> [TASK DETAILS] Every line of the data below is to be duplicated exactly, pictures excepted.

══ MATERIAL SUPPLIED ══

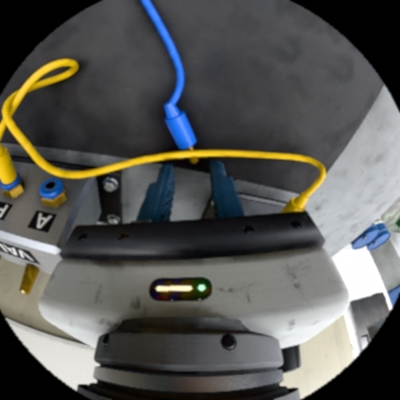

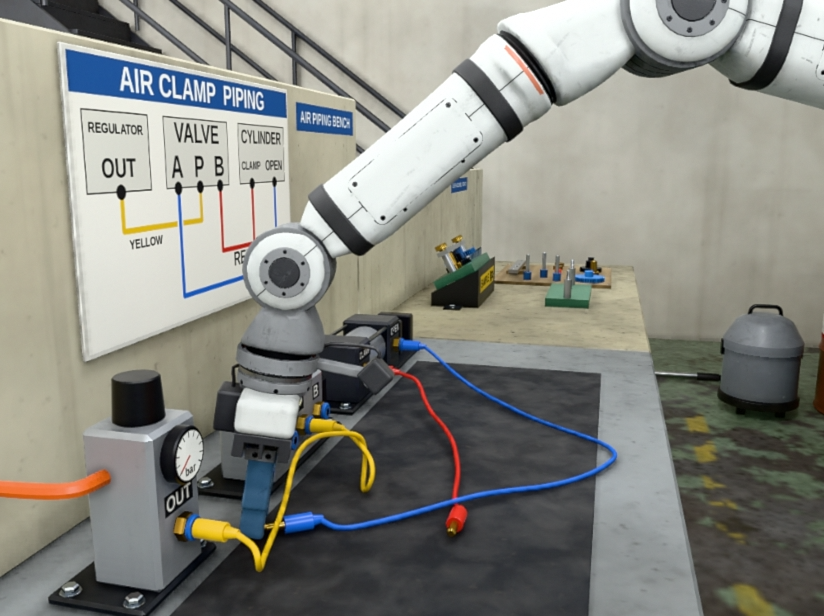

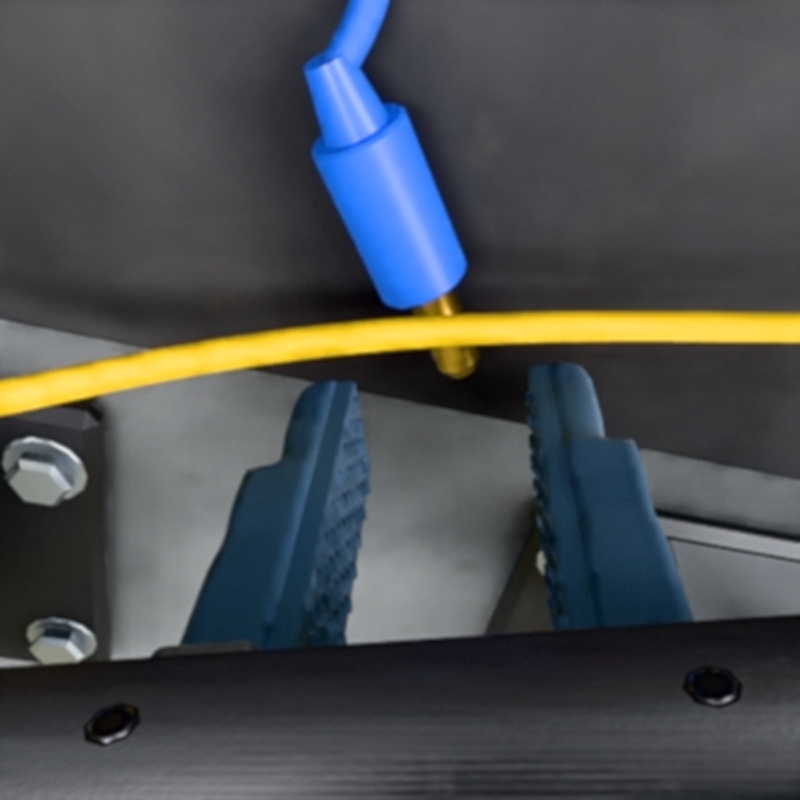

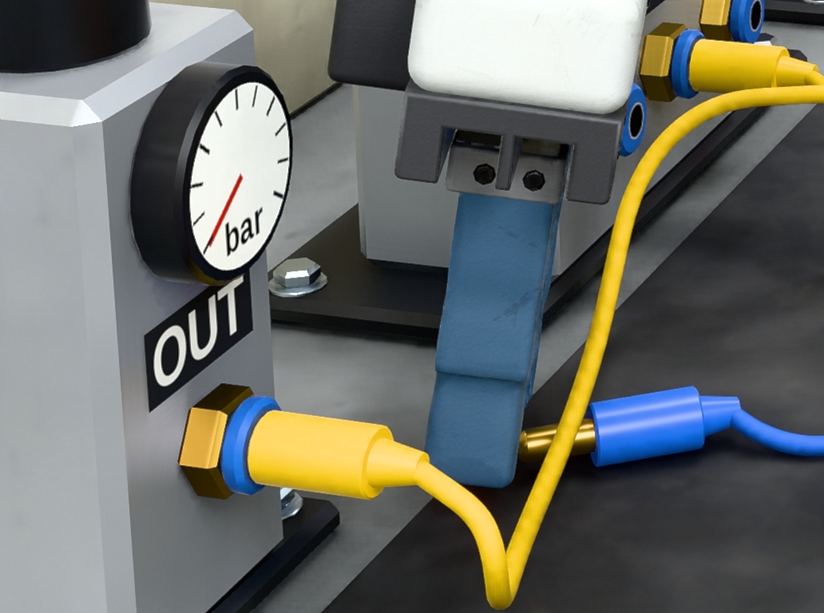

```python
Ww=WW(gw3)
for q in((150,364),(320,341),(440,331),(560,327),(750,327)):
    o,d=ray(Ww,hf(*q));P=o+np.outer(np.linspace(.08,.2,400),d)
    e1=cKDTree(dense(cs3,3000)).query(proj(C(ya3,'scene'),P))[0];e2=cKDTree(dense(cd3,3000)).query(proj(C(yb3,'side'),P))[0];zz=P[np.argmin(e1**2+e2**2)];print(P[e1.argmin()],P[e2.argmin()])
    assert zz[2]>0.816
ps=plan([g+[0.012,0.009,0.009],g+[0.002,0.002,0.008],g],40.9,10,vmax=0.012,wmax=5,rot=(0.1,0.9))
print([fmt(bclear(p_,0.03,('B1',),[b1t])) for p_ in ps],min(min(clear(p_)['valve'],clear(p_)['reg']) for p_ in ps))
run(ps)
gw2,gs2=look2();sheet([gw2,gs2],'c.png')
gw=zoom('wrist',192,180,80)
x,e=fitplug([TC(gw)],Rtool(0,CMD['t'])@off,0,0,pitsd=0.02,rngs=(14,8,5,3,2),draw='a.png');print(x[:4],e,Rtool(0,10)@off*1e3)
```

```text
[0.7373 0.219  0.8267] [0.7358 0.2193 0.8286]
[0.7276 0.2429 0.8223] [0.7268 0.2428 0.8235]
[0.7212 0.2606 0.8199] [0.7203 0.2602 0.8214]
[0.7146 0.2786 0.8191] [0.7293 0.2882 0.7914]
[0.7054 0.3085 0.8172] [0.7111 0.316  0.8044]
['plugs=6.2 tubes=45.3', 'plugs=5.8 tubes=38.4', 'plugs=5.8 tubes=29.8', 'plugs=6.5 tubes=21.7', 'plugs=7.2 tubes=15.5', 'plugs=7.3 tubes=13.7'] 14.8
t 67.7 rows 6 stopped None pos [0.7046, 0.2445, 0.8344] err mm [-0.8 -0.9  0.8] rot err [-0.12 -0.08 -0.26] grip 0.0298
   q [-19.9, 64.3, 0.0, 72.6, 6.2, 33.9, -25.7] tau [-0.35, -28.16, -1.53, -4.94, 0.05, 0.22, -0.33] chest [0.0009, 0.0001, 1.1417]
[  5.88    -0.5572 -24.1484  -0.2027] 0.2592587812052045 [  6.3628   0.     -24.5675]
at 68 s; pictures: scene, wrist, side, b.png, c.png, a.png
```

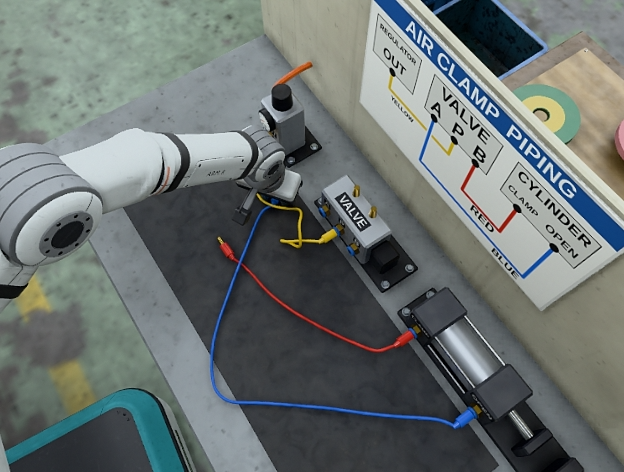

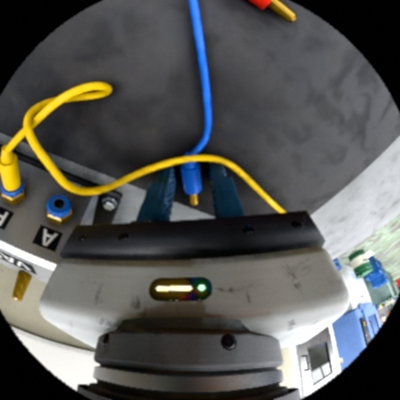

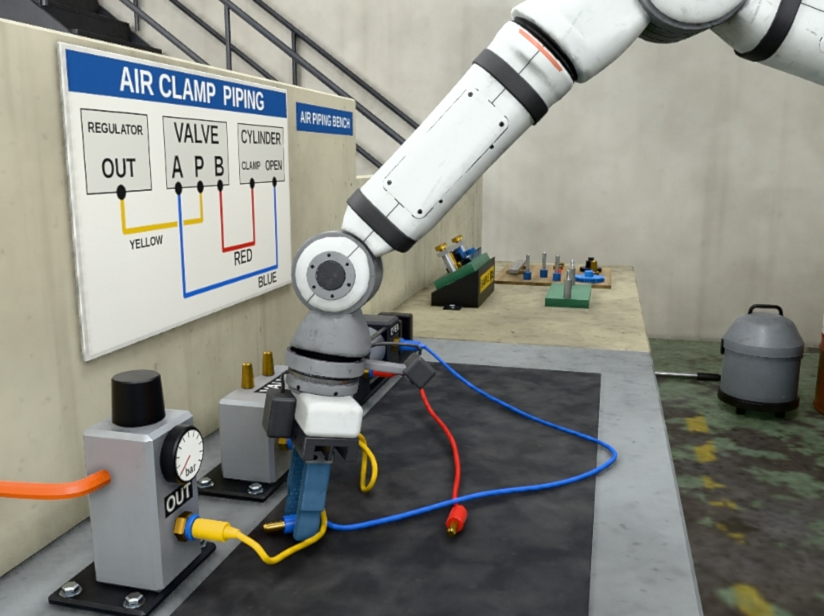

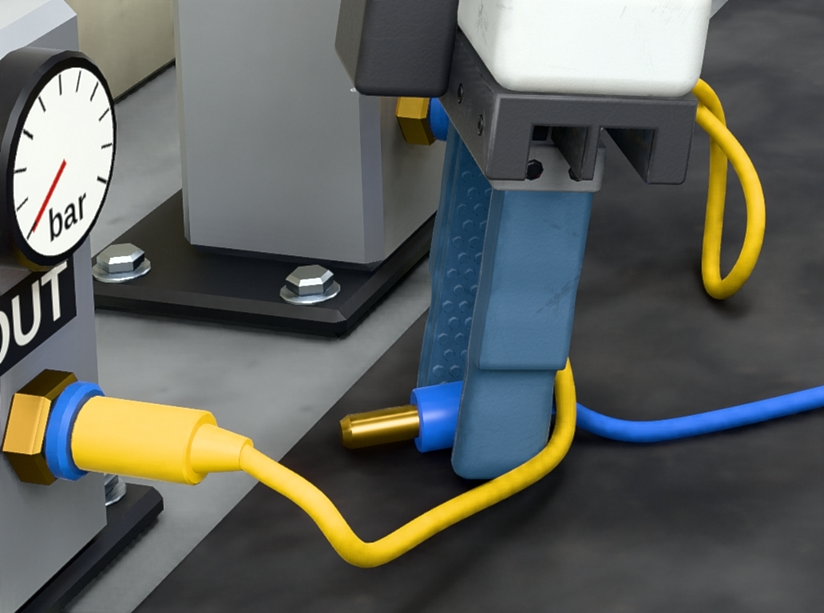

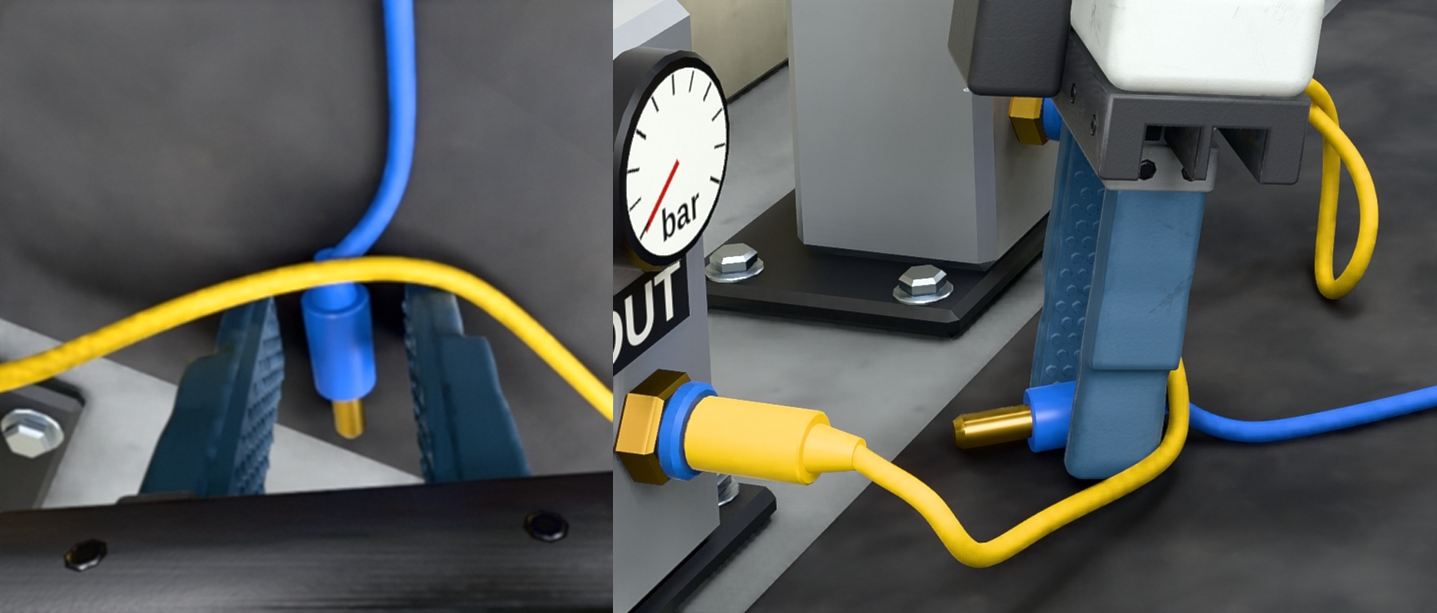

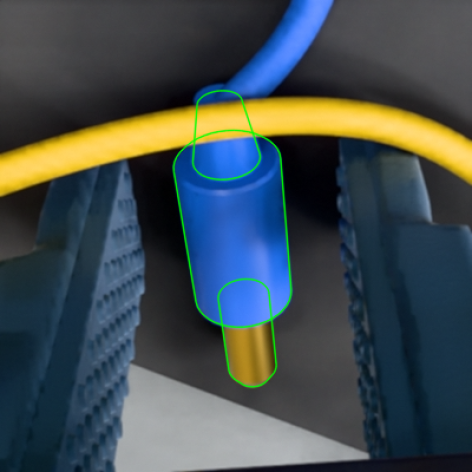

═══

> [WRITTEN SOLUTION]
```python
Ww=WW(gw3)
for q in((150,364),(320,341),(440,331),(560,327),(750,327)):
    o,d=ray(Ww,hf(*q));P=o+np.outer(np.linspace(.08,.2,400),d)
    e1=cKDTree(dense(cs3,3000)).query(proj(C(ya3,'scene'),P))[0];e2=cKDTree(dense(cd3,3000)).query(proj(C(yb3,'side'),P))[0];zz=P[np.argmin(e1**2+e2**2)];print(P[e1.argmin()],P[e2.argmin()])
    assert zz[2]>0.816
ps=plan([g+[0.012,0.009,0.009],g+[0.002,0.002,0.008],g],40.9,10,vmax=0.012,wmax=5,rot=(0.1,0.9))
print([fmt(bclear(p_,0.03,('B1',),[b1t])) for p_ in ps],min(min(clear(p_)['valve'],clear(p_)['reg']) for p_ in ps))
run(ps)
gw2,gs2=look2();sheet([gw2,gs2],'c.png')
gw=zoom('wrist',192,180,80)
x,e=fitplug([TC(gw)],Rtool(0,CMD['t'])@off,0,0,pitsd=0.02,rngs=(14,8,5,3,2),draw='a.png');print(x[:4],e,Rtool(0,10)@off*1e3)
```

```text
[0.7373 0.219  0.8267] [0.7358 0.2193 0.8286]
[0.7276 0.2429 0.8223] [0.7268 0.2428 0.8235]
[0.7212 0.2606 0.8199] [0.7203 0.2602 0.8214]
[0.7146 0.2786 0.8191] [0.7293 0.2882 0.7914]
[0.7054 0.3085 0.8172] [0.7111 0.316  0.8044]
['plugs=6.2 tubes=45.3', 'plugs=5.8 tubes=38.4', 'plugs=5.8 tubes=29.8', 'plugs=6.5 tubes=21.7', 'plugs=7.2 tubes=15.5', 'plugs=7.3 tubes=13.7'] 14.8
t 67.7 rows 6 stopped None pos [0.7046, 0.2445, 0.8344] err mm [-0.8 -0.9  0.8] rot err [-0.12 -0.08 -0.26] grip 0.0298
   q [-19.9, 64.3, 0.0, 72.6, 6.2, 33.9, -25.7] tau [-0.35, -28.16, -1.53, -4.94, 0.05, 0.22, -0.33] chest [0.0009, 0.0001, 1.1417]
[  5.88    -0.5572 -24.1484  -0.2027] 0.2592587812052045 [  6.3628   0.     -24.5675]
at 68 s; pictures: scene, wrist, side, b.png, c.png, a.png
```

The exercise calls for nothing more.